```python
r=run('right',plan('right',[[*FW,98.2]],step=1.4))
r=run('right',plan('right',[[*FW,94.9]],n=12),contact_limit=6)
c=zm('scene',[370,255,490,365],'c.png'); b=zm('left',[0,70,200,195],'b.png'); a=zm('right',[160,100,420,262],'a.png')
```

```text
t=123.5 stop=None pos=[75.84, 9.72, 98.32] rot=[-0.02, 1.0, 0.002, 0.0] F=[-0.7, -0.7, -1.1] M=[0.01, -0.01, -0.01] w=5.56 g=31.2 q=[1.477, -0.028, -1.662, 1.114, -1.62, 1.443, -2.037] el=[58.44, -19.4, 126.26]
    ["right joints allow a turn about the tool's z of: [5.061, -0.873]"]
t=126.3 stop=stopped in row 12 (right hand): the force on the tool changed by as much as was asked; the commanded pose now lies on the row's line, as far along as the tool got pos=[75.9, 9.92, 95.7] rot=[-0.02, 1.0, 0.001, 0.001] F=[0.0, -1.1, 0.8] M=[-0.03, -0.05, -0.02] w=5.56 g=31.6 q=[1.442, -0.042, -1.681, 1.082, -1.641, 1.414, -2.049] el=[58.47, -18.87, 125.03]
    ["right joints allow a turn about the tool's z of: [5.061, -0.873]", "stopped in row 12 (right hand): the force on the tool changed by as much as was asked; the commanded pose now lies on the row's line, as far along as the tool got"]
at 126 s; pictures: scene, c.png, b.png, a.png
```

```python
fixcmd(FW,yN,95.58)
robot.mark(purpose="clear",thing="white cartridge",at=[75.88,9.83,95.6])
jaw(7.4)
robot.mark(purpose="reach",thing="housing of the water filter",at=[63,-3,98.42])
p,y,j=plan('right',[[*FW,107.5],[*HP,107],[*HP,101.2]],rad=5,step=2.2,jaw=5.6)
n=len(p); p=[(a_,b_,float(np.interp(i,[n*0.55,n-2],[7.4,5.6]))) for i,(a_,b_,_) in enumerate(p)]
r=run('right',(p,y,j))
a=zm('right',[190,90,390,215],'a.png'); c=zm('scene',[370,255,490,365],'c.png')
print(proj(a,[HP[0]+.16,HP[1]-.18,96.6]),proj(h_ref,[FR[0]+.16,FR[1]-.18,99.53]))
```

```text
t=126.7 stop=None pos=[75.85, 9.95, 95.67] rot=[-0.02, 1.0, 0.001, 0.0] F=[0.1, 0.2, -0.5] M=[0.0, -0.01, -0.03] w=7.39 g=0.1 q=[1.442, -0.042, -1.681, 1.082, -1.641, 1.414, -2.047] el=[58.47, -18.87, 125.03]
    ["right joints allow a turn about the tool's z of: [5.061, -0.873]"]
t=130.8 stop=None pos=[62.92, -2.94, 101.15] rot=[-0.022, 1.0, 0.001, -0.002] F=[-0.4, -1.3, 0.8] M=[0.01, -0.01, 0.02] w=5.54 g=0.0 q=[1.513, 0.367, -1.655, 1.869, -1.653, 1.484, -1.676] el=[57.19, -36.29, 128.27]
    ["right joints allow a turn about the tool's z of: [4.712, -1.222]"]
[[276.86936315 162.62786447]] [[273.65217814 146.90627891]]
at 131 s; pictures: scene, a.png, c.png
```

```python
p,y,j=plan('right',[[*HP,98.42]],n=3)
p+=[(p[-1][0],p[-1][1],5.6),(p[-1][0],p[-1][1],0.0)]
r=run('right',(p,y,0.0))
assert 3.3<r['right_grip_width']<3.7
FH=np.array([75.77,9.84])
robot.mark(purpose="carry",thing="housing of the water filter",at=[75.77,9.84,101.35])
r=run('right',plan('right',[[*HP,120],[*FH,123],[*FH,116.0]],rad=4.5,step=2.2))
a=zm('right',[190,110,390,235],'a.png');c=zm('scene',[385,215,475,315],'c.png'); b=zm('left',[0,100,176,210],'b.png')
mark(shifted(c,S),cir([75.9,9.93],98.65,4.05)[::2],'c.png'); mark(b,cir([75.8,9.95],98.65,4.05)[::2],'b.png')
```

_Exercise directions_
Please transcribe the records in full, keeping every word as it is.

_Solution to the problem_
```python
r=run('right',plan('right',[[*FW,98.2]],step=1.4))
r=run('right',plan('right',[[*FW,94.9]],n=12),contact_limit=6)
c=zm('scene',[370,255,490,365],'c.png'); b=zm('left',[0,70,200,195],'b.png'); a=zm('right',[160,100,420,262],'a.png')
```

```text
t=123.5 stop=None pos=[75.84, 9.72, 98.32] rot=[-0.02, 1.0, 0.002, 0.0] F=[-0.7, -0.7, -1.1] M=[0.01, -0.01, -0.01] w=5.56 g=31.2 q=[1.477, -0.028, -1.662, 1.114, -1.62, 1.443, -2.037] el=[58.44, -19.4, 126.26]
    ["right joints allow a turn about the tool's z of: [5.061, -0.873]"]
t=126.3 stop=stopped in row 12 (right hand): the force on the tool changed by as much as was asked; the commanded pose now lies on the row's line, as far along as the tool got pos=[75.9, 9.92, 95.7] rot=[-0.02, 1.0, 0.001, 0.001] F=[0.0, -1.1, 0.8] M=[-0.03, -0.05, -0.02] w=5.56 g=31.6 q=[1.442, -0.042, -1.681, 1.082, -1.641, 1.414, -2.049] el=[58.47, -18.87, 125.03]
    ["right joints allow a turn about the tool's z of: [5.061, -0.873]", "stopped in row 12 (right hand): the force on the tool changed by as much as was asked; the commanded pose now lies on the row's line, as far along as the tool got"]
at 126 s; pictures: scene, c.png, b.png, a.png
```

```python
fixcmd(FW,yN,95.58)
robot.mark(purpose="clear",thing="white cartridge",at=[75.88,9.83,95.6])
jaw(7.4)
robot.mark(purpose="reach",thing="housing of the water filter",at=[63,-3,98.42])
p,y,j=plan('right',[[*FW,107.5],[*HP,107],[*HP,101.2]],rad=5,step=2.2,jaw=5.6)
n=len(p); p=[(a_,b_,float(np.interp(i,[n*0.55,n-2],[7.4,5.6]))) for i,(a_,b_,_) in enumerate(p)]
r=run('right',(p,y,j))
a=zm('right',[190,90,390,215],'a.png'); c=zm('scene',[370,255,490,365],'c.png')
print(proj(a,[HP[0]+.16,HP[1]-.18,96.6]),proj(h_ref,[FR[0]+.16,FR[1]-.18,99.53]))
```

```text
t=126.7 stop=None pos=[75.85, 9.95, 95.67] rot=[-0.02, 1.0, 0.001, 0.0] F=[0.1, 0.2, -0.5] M=[0.0, -0.01, -0.03] w=7.39 g=0.1 q=[1.442, -0.042, -1.681, 1.082, -1.641, 1.414, -2.047] el=[58.47, -18.87, 125.03]
    ["right joints allow a turn about the tool's z of: [5.061, -0.873]"]
t=130.8 stop=None pos=[62.92, -2.94, 101.15] rot=[-0.022, 1.0, 0.001, -0.002] F=[-0.4, -1.3, 0.8] M=[0.01, -0.01, 0.02] w=5.54 g=0.0 q=[1.513, 0.367, -1.655, 1.869, -1.653, 1.484, -1.676] el=[57.19, -36.29, 128.27]
    ["right joints allow a turn about the tool's z of: [4.712, -1.222]"]
[[276.86936315 162.62786447]] [[273.65217814 146.90627891]]
at 131 s; pictures: scene, a.png, c.png
```

```python
p,y,j=plan('right',[[*HP,98.42]],n=3)
p+=[(p[-1][0],p[-1][1],5.6),(p[-1][0],p[-1][1],0.0)]
r=run('right',(p,y,0.0))
assert 3.3<r['right_grip_width']<3.7
FH=np.array([75.77,9.84])
robot.mark(purpose="carry",thing="housing of the water filter",at=[75.77,9.84,101.35])
r=run('right',plan('right',[[*HP,120],[*FH,123],[*FH,116.0]],rad=4.5,step=2.2))
a=zm('right',[190,110,390,235],'a.png');c=zm('scene',[385,215,475,315],'c.png'); b=zm('left',[0,100,176,210],'b.png')
mark(shifted(c,S),cir([75.9,9.93],98.65,4.05)[::2],'c.png'); mark(b,cir([75.8,9.95],98.65,4.05)[::2],'b.png')
```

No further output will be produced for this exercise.